En Inde, le cannabis est à la fois omniprésent et interdit, sacré et controversé. Ce paradoxe millénaire dit beaucoup sur la complexité d'un pays où l'histoire, la spiritualité et la politique se mêlent autour d'une même plante.

Une plante ancrée dans cinq mille ans d'histoire

L'Inde entretient avec le cannabis l'une des relations les plus anciennes et les plus documentées au monde. Les textes védiques — rédigés il y a environ 3 500 à 5 000 ans — mentionnent le bhang comme l'une des cinq plantes sacrées offrant protection et joie. Dans l'*Atharva Veda*, le cannabis est décrit comme une herbe libératrice de l'anxiété, consommée par les sages et les dieux.

Cette ancienneté culturelle explique pourquoi la plante n'est pas perçue comme une substance étrangère ou subversive, mais comme un élément du paysage quotidien et spirituel. Le cannabis sauvage — appelé localement *ganja* (fleurs séchées) ou *charas* (résine récoltée à la main) — pousse naturellement dans les contreforts himalayens, au Cachemire, en Himachal Pradesh ou encore dans le Bihar.

Bhang, ganja, charas : trois formes, trois usages

Il est important de distinguer les différentes formes sous lesquelles le cannabis se présente en Inde, car leur statut légal, social et culturel diffère sensiblement.

  • Le bhang : préparation à base de feuilles et de tiges broyées, mélangée à du lait, des épices ou incorporée dans des pâtisseries (*bhang lassi*, *thandai*). Légalement tolérée dans plusieurs États indiens, notamment lors de la fête de Holi ou de Shivaratri.
  • Le ganja : les sommités fleuries de la plante femelle, plus concentrées en cannabinoïdes. Son statut est réglementé et sa vente non autorisée dans la grande majorité des États.
  • Le charas : résine obtenue par friction des mains sur les plants vivants. Le Malana Cream, produit dans le petit village himalayen de Malana, est connu des voyageurs du monde entier pour sa qualité réputée exceptionnelle.

Ces distinctions montrent que la législation indienne elle-même reconnaît implicitement que toutes les formes ne sont pas équivalentes.

Un cadre légal ambigu hérité de l'époque coloniale

La situation juridique du cannabis en Inde est le fruit d'une superposition de couches historiques. C'est sous pression internationale — notamment celle des États-Unis lors des négociations de la Convention de Vienne de 1961 — que l'Inde a finalement légiféré avec le Narcotic Drugs and Psychotropic Substances Act (NDPS Act) de 1985.

Cette loi classe le cannabis parmi les stupéfiants et prévoit des peines sévères pour la possession, le trafic ou la production.
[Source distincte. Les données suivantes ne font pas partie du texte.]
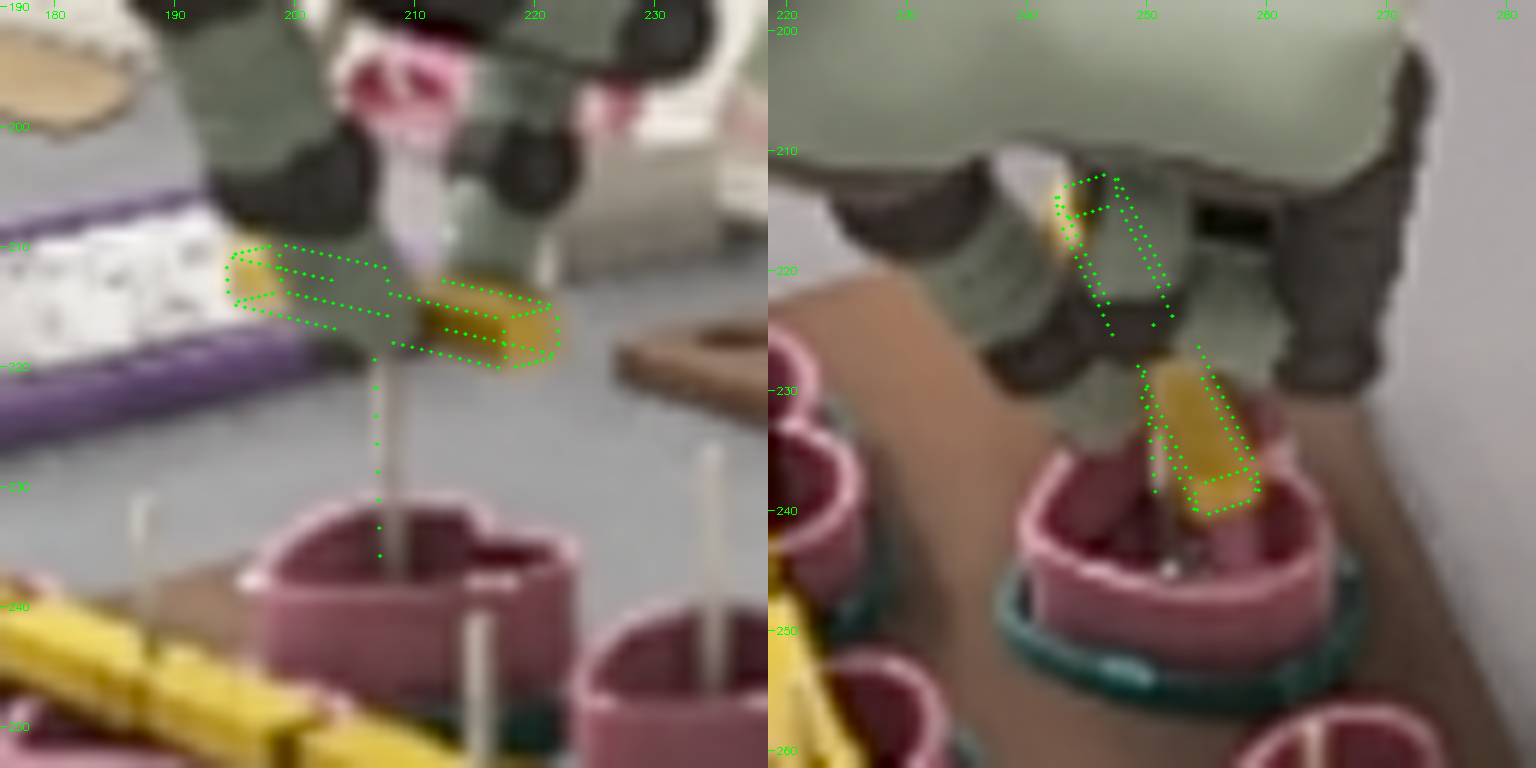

Pourtant, elle contient une exception notable : les feuilles et graines de cannabis ne sont pas couvertes par le texte de la même façon que les fleurs et la résine, ce qui explique la tolérance légale du bhang dans certains États.

En pratique :

  • La possession est rarement poursuivie dans les zones rurales ou lors des grandes fêtes religieuses.
  • Les priorités des forces de l'ordre se concentrent sur d'autres infractions considérées comme plus graves.
  • Dans les zones touristiques de l'Himalaya ou à Varanasi, la consommation est quasi-publique, même si elle reste techniquement illégale.

Ce décalage entre la loi écrite et son application réelle est souvent qualifié de paradoxe indien par les chercheurs en politiques des drogues.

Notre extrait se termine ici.